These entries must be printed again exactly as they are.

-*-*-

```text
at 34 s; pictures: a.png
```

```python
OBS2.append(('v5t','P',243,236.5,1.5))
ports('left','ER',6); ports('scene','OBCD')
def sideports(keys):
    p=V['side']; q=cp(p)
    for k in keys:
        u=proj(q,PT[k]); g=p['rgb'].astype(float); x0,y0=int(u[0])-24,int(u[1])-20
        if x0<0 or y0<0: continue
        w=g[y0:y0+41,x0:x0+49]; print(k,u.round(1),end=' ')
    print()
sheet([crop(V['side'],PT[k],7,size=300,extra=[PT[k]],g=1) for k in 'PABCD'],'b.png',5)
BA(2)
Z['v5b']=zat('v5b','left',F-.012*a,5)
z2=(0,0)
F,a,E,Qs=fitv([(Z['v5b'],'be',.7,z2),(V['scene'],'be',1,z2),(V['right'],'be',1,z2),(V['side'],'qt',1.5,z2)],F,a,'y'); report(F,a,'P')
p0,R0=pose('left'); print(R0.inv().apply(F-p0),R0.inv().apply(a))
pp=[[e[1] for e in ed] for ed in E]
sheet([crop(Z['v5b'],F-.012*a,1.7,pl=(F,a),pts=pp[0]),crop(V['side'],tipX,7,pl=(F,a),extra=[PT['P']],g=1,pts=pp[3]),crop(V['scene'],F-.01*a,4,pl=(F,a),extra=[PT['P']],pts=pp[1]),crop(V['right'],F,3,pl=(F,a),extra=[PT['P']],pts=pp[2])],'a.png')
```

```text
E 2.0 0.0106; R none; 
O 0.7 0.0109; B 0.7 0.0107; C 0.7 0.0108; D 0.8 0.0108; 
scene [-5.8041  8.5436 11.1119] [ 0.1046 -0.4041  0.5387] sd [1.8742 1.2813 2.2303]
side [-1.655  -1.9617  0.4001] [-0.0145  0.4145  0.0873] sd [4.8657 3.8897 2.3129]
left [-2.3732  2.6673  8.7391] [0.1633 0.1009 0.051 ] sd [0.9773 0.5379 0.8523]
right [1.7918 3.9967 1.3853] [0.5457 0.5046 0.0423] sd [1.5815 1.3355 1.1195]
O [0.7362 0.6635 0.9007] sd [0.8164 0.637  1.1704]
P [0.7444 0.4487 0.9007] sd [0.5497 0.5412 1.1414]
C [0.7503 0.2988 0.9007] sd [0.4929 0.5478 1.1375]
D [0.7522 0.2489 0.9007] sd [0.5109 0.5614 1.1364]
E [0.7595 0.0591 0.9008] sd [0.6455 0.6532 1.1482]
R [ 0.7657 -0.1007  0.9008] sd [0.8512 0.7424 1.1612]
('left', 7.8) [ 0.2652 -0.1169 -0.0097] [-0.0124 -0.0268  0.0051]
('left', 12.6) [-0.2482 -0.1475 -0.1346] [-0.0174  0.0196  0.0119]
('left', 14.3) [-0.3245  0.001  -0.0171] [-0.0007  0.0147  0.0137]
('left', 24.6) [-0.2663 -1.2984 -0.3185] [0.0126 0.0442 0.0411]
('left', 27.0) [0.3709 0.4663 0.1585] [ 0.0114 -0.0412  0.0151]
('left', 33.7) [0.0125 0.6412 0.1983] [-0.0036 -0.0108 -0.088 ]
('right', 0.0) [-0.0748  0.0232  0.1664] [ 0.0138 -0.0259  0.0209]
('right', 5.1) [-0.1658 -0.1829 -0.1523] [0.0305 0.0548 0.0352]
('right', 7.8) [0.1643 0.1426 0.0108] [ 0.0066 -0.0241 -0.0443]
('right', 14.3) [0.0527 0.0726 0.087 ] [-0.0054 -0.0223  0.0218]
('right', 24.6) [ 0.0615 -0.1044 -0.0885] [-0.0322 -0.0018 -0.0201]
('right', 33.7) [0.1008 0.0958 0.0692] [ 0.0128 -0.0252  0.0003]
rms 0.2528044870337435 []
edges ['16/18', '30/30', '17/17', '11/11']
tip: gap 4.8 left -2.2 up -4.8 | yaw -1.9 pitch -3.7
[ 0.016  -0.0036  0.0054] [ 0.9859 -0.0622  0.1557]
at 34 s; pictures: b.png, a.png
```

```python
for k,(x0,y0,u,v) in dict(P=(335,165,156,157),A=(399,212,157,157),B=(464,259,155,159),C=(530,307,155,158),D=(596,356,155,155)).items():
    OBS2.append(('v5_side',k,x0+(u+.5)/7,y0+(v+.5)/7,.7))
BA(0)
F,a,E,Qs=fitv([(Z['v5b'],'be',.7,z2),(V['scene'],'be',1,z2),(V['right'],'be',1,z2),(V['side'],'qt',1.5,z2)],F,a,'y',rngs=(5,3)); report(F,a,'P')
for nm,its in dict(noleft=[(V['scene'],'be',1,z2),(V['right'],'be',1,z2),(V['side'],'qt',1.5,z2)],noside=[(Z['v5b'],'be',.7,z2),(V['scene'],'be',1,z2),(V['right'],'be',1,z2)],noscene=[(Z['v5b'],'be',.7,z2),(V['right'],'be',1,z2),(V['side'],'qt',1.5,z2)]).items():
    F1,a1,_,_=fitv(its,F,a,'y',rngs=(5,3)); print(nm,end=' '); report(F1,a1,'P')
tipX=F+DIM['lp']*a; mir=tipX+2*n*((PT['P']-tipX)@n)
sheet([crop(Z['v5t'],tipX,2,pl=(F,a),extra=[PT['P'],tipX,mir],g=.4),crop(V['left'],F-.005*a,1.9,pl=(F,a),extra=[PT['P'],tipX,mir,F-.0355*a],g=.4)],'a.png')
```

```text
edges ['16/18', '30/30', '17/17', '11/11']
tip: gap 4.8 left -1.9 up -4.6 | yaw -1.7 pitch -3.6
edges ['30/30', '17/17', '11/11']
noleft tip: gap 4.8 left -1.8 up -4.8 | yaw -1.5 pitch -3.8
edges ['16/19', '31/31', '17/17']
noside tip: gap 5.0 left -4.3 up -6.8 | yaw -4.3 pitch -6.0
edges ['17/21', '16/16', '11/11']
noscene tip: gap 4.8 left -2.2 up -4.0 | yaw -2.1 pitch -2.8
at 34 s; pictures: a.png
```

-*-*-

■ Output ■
```text
at 34 s; pictures: a.png
```

```python
OBS2.append(('v5t','P',243,236.5,1.5))
ports('left','ER',6); ports('scene','OBCD')
def sideports(keys):
    p=V['side']; q=cp(p)
    for k in keys:
        u=proj(q,PT[k]); g=p['rgb'].astype(float); x0,y0=int(u[0])-24,int(u[1])-20
        if x0<0 or y0<0: continue
        w=g[y0:y0+41,x0:x0+49]; print(k,u.round(1),end=' ')
    print()
sheet([crop(V['side'],PT[k],7,size=300,extra=[PT[k]],g=1) for k in 'PABCD'],'b.png',5)
BA(2)
Z['v5b']=zat('v5b','left',F-.012*a,5)
z2=(0,0)
F,a,E,Qs=fitv([(Z['v5b'],'be',.7,z2),(V['scene'],'be',1,z2),(V['right'],'be',1,z2),(V['side'],'qt',1.5,z2)],F,a,'y'); report(F,a,'P')
p0,R0=pose('left'); print(R0.inv().apply(F-p0),R0.inv().apply(a))
pp=[[e[1] for e in ed] for ed in E]
sheet([crop(Z['v5b'],F-.012*a,1.7,pl=(F,a),pts=pp[0]),crop(V['side'],tipX,7,pl=(F,a),extra=[PT['P']],g=1,pts=pp[3]),crop(V['scene'],F-.01*a,4,pl=(F,a),extra=[PT['P']],pts=pp[1]),crop(V['right'],F,3,pl=(F,a),extra=[PT['P']],pts=pp[2])],'a.png')
```

```text
E 2.0 0.0106; R none; 
O 0.7 0.0109; B 0.7 0.0107; C 0.7 0.0108; D 0.8 0.0108; 
scene [-5.8041  8.5436 11.1119] [ 0.1046 -0.4041  0.5387] sd [1.8742 1.2813 2.2303]
side [-1.655  -1.9617  0.4001] [-0.0145  0.4145  0.0873] sd [4.8657 3.8897 2.3129]
left [-2.3732  2.6673  8.7391] [0.1633 0.1009 0.051 ] sd [0.9773 0.5379 0.8523]
right [1.7918 3.9967 1.3853] [0.5457 0.5046 0.0423] sd [1.5815 1.3355 1.1195]
O [0.7362 0.6635 0.9007] sd [0.8164 0.637  1.1704]
P [0.7444 0.4487 0.9007] sd [0.5497 0.5412 1.1414]
C [0.7503 0.2988 0.9007] sd [0.4929 0.5478 1.1375]
D [0.7522 0.2489 0.9007] sd [0.5109 0.5614 1.1364]
E [0.7595 0.0591 0.9008] sd [0.6455 0.6532 1.1482]
R [ 0.7657 -0.1007  0.9008] sd [0.8512 0.7424 1.1612]
('left', 7.8) [ 0.2652 -0.1169 -0.0097] [-0.0124 -0.0268  0.0051]
('left', 12.6) [-0.2482 -0.1475 -0.1346] [-0.0174  0.0196  0.0119]
('left', 14.3) [-0.3245  0.001  -0.0171] [-0.0007  0.0147  0.0137]
('left', 24.6) [-0.2663 -1.2984 -0.3185] [0.0126 0.0442 0.0411]
('left', 27.0) [0.3709 0.4663 0.1585] [ 0.0114 -0.0412  0.0151]
('left', 33.7) [0.0125 0.6412 0.1983] [-0.0036 -0.0108 -0.088 ]
('right', 0.0) [-0.0748  0.0232  0.1664] [ 0.0138 -0.0259  0.0209]
('right', 5.1) [-0.1658 -0.1829 -0.1523] [0.0305 0.0548 0.0352]
('right', 7.8) [0.1643 0.1426 0.0108] [ 0.0066 -0.0241 -0.0443]
('right', 14.3) [0.0527 0.0726 0.087 ] [-0.0054 -0.0223  0.0218]
('right', 24.6) [ 0.0615 -0.1044 -0.0885] [-0.0322 -0.0018 -0.0201]
('right', 33.7) [0.1008 0.0958 0.0692] [ 0.0128 -0.0252  0.0003]
rms 0.2528044870337435 []
edges ['16/18', '30/30', '17/17', '11/11']
tip: gap 4.8 left -2.2 up -4.8 | yaw -1.9 pitch -3.7
[ 0.016  -0.0036  0.0054] [ 0.9859 -0.0622  0.1557]
at 34 s; pictures: b.png, a.png
```

```python
for k,(x0,y0,u,v) in dict(P=(335,165,156,157),A=(399,212,157,157),B=(464,259,155,159),C=(530,307,155,158),D=(596,356,155,155)).items():
    OBS2.append(('v5_side',k,x0+(u+.5)/7,y0+(v+.5)/7,.7))
BA(0)
F,a,E,Qs=fitv([(Z['v5b'],'be',.7,z2),(V['scene'],'be',1,z2),(V['right'],'be',1,z2),(V['side'],'qt',1.5,z2)],F,a,'y',rngs=(5,3)); report(F,a,'P')
for nm,its in dict(noleft=[(V['scene'],'be',1,z2),(V['right'],'be',1,z2),(V['side'],'qt',1.5,z2)],noside=[(Z['v5b'],'be',.7,z2),(V['scene'],'be',1,z2),(V['right'],'be',1,z2)],noscene=[(Z['v5b'],'be',.7,z2),(V['right'],'be',1,z2),(V['side'],'qt',1.5,z2)]).items():
    F1,a1,_,_=fitv(its,F,a,'y',rngs=(5,3)); print(nm,end=' '); report(F1,a1,'P')
tipX=F+DIM['lp']*a; mir=tipX+2*n*((PT['P']-tipX)@n)
sheet([crop(Z['v5t'],tipX,2,pl=(F,a),extra=[PT['P'],tipX,mir],g=.4),crop(V['left'],F-.005*a,1.9,pl=(F,a),extra=[PT['P'],tipX,mir,F-.0355*a],g=.4)],'a.png')
```

```text
edges ['16/18', '30/30', '17/17', '11/11']
tip: gap 4.8 left -1.9 up -4.6 | yaw -1.7 pitch -3.6
edges ['30/30', '17/17', '11/11']
noleft tip: gap 4.8 left -1.8 up -4.8 | yaw -1.5 pitch -3.8
edges ['16/19', '31/31', '17/17']
noside tip: gap 5.0 left -4.3 up -6.8 | yaw -4.3 pitch -6.0
edges ['17/21', '16/16', '11/11']
noscene tip: gap 4.8 left -2.2 up -4.0 | yaw -2.1 pitch -2.8
at 34 s; pictures: a.png
```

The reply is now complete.